Sprout fires back at the FDA after its female libido drug endures a rejection

The FDA has shrugged off Sprout Pharmaceuticals' female libido drug, further delaying the years-long quest to develop a Viagra equivalent for women. But the tiny drugmaker--which rounded up angel backing on a promise that they could quickly mount a new application for approval after Boehringer Ingelheim abandoned the therapy--is appealing the rejection, arguing that the agency is misunderstanding how to measure efficacy.

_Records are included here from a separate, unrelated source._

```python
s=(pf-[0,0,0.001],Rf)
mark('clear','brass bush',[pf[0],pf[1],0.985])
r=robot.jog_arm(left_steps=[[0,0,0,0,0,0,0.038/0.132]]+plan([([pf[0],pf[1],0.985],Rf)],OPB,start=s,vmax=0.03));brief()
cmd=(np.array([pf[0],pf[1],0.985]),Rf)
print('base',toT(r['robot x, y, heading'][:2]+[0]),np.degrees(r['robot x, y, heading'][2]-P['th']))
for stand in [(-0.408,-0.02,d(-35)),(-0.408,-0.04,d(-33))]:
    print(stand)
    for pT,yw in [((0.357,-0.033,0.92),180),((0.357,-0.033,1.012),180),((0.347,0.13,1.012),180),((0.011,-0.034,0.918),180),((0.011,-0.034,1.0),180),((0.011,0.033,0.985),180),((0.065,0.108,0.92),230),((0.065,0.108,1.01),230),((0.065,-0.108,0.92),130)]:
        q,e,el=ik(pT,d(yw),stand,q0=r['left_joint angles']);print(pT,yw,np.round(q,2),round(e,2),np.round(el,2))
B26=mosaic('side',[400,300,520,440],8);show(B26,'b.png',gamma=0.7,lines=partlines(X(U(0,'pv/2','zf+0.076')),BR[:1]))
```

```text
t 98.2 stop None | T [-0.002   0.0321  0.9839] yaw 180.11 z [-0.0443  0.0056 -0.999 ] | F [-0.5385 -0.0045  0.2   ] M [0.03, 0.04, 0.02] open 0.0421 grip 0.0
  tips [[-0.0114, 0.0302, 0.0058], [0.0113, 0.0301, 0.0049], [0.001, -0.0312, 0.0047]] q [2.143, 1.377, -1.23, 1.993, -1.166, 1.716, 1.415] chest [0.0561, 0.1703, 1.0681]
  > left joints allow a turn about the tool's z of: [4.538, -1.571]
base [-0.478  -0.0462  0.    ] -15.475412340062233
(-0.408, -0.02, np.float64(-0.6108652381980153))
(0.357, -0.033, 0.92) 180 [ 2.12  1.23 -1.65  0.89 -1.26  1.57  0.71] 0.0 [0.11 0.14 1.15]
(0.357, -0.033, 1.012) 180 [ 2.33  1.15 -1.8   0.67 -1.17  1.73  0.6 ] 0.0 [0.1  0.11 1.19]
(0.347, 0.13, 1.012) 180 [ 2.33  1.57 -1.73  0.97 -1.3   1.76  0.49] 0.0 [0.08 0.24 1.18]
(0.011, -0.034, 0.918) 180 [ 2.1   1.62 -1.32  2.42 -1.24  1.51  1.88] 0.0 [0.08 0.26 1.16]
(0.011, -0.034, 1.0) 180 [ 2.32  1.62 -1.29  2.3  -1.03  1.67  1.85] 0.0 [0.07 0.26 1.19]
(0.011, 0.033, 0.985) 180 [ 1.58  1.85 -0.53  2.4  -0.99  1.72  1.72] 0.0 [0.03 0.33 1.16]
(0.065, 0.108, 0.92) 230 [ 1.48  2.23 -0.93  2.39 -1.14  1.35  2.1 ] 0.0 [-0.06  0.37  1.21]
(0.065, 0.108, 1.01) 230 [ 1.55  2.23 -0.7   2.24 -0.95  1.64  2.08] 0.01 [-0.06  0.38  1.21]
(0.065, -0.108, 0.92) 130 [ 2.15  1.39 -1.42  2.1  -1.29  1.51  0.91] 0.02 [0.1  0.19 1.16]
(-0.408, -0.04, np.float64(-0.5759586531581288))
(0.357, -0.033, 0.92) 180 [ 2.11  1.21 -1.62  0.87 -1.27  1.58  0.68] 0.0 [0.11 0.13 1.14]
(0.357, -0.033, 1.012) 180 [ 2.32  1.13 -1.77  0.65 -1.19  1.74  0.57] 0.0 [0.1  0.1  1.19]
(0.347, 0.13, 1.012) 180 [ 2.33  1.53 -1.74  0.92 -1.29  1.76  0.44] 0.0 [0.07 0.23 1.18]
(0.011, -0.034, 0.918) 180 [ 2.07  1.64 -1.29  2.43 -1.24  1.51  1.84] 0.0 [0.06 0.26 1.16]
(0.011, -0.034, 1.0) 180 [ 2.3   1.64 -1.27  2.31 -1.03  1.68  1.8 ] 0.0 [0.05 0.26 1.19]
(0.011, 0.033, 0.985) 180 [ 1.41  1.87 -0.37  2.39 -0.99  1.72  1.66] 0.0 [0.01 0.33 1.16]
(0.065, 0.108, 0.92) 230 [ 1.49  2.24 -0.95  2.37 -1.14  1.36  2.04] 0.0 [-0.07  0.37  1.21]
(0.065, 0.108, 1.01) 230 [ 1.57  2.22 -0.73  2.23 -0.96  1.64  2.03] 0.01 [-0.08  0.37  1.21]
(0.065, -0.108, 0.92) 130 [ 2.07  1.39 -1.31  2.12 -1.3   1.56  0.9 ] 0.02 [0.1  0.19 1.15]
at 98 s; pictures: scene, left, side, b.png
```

Sprout's drug, flibanserin, failed to impress regulators on its way to a rejection earlier this year, the company disclosed, but COO Cindy Whitehead said she believes the treatment has satisfied the requirements for approval, and now Sprout has filed a formal dispute with the FDA in hopes of getting another shot.

Sprout picked up flibanserin from Boehringer Ingelheim in 2011 after the pharma giant was subjected to a stinging rejection at the hands of the FDA. The biotech gained $20 million from angel investors last year. Its application, Sprout says, piled on new data on about 3,000 patients, and the company handed in results from more than 11,000 women that demonstrated the drug as well-tolerated and effective in boosting the frequency of satisfying sexual experiences, its chief efficacy endpoint.

In flibanserin's pivotal results, women on the drug averaged 2.5 satisfying instances over 28 days, compared  to 1.5 for those on placebo. While Sprout calls that a clinically meaningful difference, the FDA was unmoved, especially in light of the drug's risks of fatigue and nausea. Still, Whitehead maintains that the agency is failing to understand what constitutes a positive effect for women with hypoactive sexual desire disorder.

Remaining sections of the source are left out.